Filed under: duck,Ice cream,Mrs. Henry,Philosophy — Mr. Henry @ 7:47 pm

When considering a balanced meal, Mrs. Henry thinks of complementary colors.

Composing a menu she employs a palate fully as pleasing to the eye as to the tongue. This is not a casual belief.  She maintains firmly as an article of nutritional science that color and taste are linked. Good color matches make for good flavor matches and even for good digestion.

During the last snowstorm, when forced to prepare dinner from whatever happened to be in the fridge, Mr. Henry served his family chicken, mashed potatoes, and cauliflower, an all-white menu for which he still suffers recriminations.

When the Duchess and her family came to dinner last week, the meal became a feast not only because peers of the realm were seated at high table, but also because duck breast, potatoes au gratin, and green beans were enlivened by the vivid scarlet of red cabbage. (The astringent sweetness of the cabbage prepared with red wine vinegar and a touch of sugar cleansed the mouth, as well.)

For taste and for color Mr. Henry likes the marriage of duck and orange, but he didn’t think a classic duck à l’orange would pair well with red cabbage. Instead, for dessert he elected to serve sliced navel oranges (Moroccan style – topped with a touch of ground cinnamon) along with two ice creams from Grom – dark chocolate and stracciatella with candied orange, grapefruit, and pistachios.


  1. Objection, Mr.Henry!

    Being a genuine German speciality, red cabbage can be prepared in various, i.e. also sweet ways.
    By using ground fresh ginger, slices and juice of orange as well as cardamom and cinnamon as additional spices, you’ll certainly end up with something going very very well with Canard à l’orange indeed.

    Comment by fressack — March 13, 2010 @ 4:34 pm

  2. This sounds interesting, and probably delicious, but somehow that list of spices, all of them strong, seems like one too many.

    Do you add the orange at the end?

    Comment by Mr. Henry — March 14, 2010 @ 5:13 am

  3. In response to your kind e-mail:
    As it is with all kinds of ingredients, the spices shall be used carefully.

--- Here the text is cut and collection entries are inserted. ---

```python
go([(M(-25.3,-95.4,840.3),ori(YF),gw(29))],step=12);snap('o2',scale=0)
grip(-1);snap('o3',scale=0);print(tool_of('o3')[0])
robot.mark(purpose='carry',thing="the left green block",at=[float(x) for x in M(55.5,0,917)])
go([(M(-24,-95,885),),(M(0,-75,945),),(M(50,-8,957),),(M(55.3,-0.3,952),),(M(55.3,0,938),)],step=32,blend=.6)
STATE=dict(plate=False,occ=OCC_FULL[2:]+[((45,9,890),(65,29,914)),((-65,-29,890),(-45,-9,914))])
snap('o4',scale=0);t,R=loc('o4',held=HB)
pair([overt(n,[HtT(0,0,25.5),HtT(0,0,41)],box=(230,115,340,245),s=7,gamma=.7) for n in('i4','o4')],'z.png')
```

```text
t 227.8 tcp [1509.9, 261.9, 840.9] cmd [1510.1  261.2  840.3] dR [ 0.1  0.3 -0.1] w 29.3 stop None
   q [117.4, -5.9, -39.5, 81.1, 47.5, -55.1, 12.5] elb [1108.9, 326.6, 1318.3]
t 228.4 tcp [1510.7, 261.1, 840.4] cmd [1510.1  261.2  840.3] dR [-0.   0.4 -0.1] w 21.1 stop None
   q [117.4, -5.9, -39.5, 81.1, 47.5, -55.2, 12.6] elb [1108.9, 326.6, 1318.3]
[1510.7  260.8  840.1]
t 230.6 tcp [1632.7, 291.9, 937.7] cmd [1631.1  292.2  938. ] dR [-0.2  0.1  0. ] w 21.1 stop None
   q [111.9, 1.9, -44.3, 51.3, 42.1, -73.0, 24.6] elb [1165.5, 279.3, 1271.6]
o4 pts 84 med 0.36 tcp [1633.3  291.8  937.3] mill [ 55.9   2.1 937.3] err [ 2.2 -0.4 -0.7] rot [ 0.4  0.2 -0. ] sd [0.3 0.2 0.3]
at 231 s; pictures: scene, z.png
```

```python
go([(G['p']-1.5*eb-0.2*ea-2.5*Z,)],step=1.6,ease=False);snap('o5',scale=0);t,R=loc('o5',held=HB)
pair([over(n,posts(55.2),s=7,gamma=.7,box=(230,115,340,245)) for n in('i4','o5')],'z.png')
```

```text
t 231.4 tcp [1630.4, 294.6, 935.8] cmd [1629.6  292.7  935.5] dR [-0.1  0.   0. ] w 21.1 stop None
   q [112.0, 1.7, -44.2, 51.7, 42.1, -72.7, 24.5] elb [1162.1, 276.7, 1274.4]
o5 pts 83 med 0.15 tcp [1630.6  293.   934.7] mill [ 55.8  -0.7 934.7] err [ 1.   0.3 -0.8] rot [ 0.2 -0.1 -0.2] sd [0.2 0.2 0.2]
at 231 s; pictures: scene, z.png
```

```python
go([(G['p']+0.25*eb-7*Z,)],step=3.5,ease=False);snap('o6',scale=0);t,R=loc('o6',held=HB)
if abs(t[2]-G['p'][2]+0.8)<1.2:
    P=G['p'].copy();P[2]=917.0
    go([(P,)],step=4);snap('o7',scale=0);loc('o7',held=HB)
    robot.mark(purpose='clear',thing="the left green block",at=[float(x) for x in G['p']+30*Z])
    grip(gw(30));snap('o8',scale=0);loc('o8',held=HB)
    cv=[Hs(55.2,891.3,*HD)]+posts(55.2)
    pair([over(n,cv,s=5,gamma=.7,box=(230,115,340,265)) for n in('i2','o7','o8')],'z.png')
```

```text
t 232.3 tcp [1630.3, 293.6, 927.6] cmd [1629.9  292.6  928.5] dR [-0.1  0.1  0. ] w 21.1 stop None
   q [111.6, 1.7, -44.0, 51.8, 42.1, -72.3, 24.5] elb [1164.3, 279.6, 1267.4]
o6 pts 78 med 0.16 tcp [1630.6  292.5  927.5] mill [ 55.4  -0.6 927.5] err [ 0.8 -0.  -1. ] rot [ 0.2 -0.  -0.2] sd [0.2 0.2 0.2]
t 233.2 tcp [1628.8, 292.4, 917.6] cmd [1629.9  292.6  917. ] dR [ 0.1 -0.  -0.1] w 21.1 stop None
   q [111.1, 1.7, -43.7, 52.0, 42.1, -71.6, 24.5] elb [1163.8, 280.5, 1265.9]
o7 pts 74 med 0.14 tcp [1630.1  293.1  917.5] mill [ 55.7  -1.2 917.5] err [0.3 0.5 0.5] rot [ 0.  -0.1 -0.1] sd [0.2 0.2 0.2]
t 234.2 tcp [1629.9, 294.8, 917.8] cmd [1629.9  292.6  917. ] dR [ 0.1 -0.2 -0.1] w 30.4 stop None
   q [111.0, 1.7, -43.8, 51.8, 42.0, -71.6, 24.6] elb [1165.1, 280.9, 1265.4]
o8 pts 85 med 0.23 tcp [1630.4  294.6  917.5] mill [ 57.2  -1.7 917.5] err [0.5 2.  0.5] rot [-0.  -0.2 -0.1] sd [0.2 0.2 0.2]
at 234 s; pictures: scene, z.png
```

That means about a thumbs size of ginger, 8-10 capsules of cardamom and half a stick of cinnamon on appr. 3 pounds of red cabbage.
    My recipe asks for slicing the cabbage the finest way you can, soak it overnight in 1/2 liter of orange-juice, 1/2 liter red wine, a cup of cider vinegar and all the spices. Add 2 sliced oranges.
    Bring to boil the next day, season with s/p and a bit of everythings that’s still lacking.
    You’ll like it.

    Comment by fressack — March 14, 2010 @ 3:31 pm

  4. You can go overboard with the colour thing; I once served blueberry chicken, which is bright purple, with pasta with pesto sauce, which is of course brilliant green. NOT a good look.

    Comment by raincoaster — March 16, 2010 @ 6:12 am

  5. You never can tell, raincoaster. Bright food could become another new trend sweeping the country from west to east.

    Comment by Mr. Henry — March 16, 2010 @ 7:36 am

  6. Fairground food often has those rainbow qualities. Once a year that’s not scary.

    The next time you find yourself in Florence, do me a favor.

    Go to Grom which you will find to the right of the Duomo when you are facing it, or just ask. Gelateria Grom Firenze,Via del Campanile angolo via delle Oche Eat ice cream.
    Then go to Perchè No, address on the website, Via Dei Tavolini, 19/R, but only in Italian (it’s OK, the street signs are also in matching language.) Eat ice cream.

    Now tell me which is better? Grom is supposed to be the best when you talk to most tourists, but I drag tourists to Perchè No because I think it has an edge. Grom LOOKS more upscale and they are all charming as can be, but the ice cream seems one micromillemeter less perfect.